2019 single by Kodak Black

"Pimpin Ain't Eazy" is a song by American rapper Kodak Black, released on February 25, 2019, as the lead single from his third studio album Bill Israel (2020). It was produced by Taz Taylor, Nick Mira and Charlie Handsome.

==Critical reception==
Steve 'Flash' Juon of RapReviews wrote, "If you thought this was a cover of Big Daddy Kane's similarly named seminal rap duet with Nice & Smooth you'd be disappointed, and if you thought the 'Eazy' spelling indicated it was a tribute to the late Eric Wright you'd be equally disappointed. Honestly it's not even about pimping. He's not out there collecting money from his hoes, strutting in a fur lined suit with a stylish cane, threatening the patrons who refuse to pay his ladies of the evening. All he talks about is how few fucks he gives about anything."

==Music video==
The music video was released on February 26, 2019. It was directed by Kodak Black and Sway Season.

==Controversy==
The song garnered controversy for its use of the anti-lesbian slur "dyke" and references to rapper Young M.A, who is openly lesbian, in the chorus ("I be pullin' out straps on these fuck niggas / I go Young M.A on these dumb bitches / Like a dyke man, you niggas can't fuck with me") and second verse ("I'm fuckin' Young M.A, long as she got a coochie / Say she got the strap and the toolie, say she put the crack in her booty"). In addition, Kodak Black had already made advances to M.A. earlier in February 2019 by writing a comment on an Instagram photo of her and rapper Nicki Minaj: "Both Of Y'all a Get It." In an Instagram Live session, Young M.A. addressed the lyrics: "Y'all keep talking about this Kodak situation. Y'all niggas is weird, bro. Come on, obviously the nigga is weird, bro. Obviously, he on some shit, bro." She further stated they were both scheduled to perform at the Pot of Gold Music Festival in Phoenix, Arizona and she would address the situation in person. Kodak Black responded to her comments on Instagram Live:

Yo, y'all stop making Young M.A mad. That's my dog! Don't do that, baby. We gon' catch up. I just wanna be the homie. I just wanna be the forever homie in the cut, vibing... whenever you make up your mind up, I'm here. I'm talking about bae so cute!" I do a lot of stuff, but I do more good than I do bad and more people love me than hate me. I'm talking about, how you a girl but don't want your pussy penetrated? How? Don't be mad at me, 'cause I want you, baby. Don't be mad at me!

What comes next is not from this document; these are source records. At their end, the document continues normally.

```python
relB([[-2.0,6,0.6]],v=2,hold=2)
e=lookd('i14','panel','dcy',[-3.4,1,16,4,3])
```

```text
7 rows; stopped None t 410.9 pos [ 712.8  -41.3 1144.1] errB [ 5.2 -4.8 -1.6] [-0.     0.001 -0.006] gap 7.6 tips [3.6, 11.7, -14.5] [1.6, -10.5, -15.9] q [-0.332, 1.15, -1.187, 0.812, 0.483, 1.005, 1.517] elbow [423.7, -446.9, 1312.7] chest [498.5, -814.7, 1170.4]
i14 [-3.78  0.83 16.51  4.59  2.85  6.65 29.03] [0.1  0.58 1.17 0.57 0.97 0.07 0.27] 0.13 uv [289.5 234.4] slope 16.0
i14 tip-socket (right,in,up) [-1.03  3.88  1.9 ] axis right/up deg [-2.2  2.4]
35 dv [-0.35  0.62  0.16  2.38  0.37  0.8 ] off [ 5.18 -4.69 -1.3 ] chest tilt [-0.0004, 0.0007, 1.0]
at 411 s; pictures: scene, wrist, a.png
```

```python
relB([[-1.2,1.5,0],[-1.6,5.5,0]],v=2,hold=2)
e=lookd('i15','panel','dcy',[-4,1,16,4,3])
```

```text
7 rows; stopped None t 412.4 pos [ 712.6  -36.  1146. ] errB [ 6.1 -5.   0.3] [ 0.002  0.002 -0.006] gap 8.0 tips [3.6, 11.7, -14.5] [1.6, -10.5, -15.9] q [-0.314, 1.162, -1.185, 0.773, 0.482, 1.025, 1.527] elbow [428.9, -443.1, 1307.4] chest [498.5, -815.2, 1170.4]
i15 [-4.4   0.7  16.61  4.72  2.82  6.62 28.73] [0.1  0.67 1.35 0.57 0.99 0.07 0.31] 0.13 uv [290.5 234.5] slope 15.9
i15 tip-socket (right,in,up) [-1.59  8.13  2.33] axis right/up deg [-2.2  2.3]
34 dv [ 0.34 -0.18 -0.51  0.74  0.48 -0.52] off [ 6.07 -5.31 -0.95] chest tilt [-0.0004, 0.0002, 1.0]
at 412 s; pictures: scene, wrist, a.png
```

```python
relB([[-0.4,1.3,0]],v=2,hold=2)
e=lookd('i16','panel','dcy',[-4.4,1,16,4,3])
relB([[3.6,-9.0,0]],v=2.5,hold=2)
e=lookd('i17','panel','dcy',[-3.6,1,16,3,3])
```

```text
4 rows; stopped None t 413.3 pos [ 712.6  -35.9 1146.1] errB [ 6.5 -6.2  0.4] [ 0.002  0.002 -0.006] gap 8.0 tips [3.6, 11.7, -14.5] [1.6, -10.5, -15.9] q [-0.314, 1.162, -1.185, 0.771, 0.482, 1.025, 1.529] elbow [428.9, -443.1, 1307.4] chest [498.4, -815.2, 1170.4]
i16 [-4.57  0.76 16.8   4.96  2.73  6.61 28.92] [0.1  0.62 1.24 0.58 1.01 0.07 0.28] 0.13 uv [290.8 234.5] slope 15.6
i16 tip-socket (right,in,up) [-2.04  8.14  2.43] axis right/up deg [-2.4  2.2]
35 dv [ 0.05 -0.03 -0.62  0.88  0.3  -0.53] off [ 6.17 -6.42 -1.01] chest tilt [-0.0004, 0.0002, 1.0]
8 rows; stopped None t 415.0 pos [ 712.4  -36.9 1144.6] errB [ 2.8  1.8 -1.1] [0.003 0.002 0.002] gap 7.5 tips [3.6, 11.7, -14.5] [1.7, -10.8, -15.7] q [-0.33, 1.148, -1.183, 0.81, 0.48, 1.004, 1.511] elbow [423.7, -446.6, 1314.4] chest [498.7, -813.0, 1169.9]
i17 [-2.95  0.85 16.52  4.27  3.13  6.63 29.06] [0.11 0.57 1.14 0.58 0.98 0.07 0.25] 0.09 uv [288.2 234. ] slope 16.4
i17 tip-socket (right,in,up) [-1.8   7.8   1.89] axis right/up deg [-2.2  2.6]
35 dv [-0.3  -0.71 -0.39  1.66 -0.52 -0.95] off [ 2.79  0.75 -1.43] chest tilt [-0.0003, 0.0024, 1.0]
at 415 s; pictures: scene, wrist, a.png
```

In a subsequent Instagram Live video, Young M.A clarified she did not call Kodak weird as an insult, saying "I'm weird. I know I'm weird, I'm good with that. And that nigga weird too. And he know he weird... Y'all stay trying to blow shit out of proportion."

In addition to Young M.A, Kodak Black also makes sexual remarks to rappers Dej Loaf and Missy Elliott in the song.

==Charts==

Chart performance for "Pimpin Ain't Eazy"
| Chart (2019) | Peak position |
|---|---|
| US Bubbling Under Hot 100 (Billboard) | 8 |
| US Hot R&B/Hip-Hop Songs (Billboard) | 49 |

==Certifications==

Certifications for Pimpin Ain't Eazy
| Region | Certification | Certified units/sales |
| United States (RIAA) | 2× Platinum | 2,000,000^{‡} |
^{‡} Sales+streaming figures based on certification alone.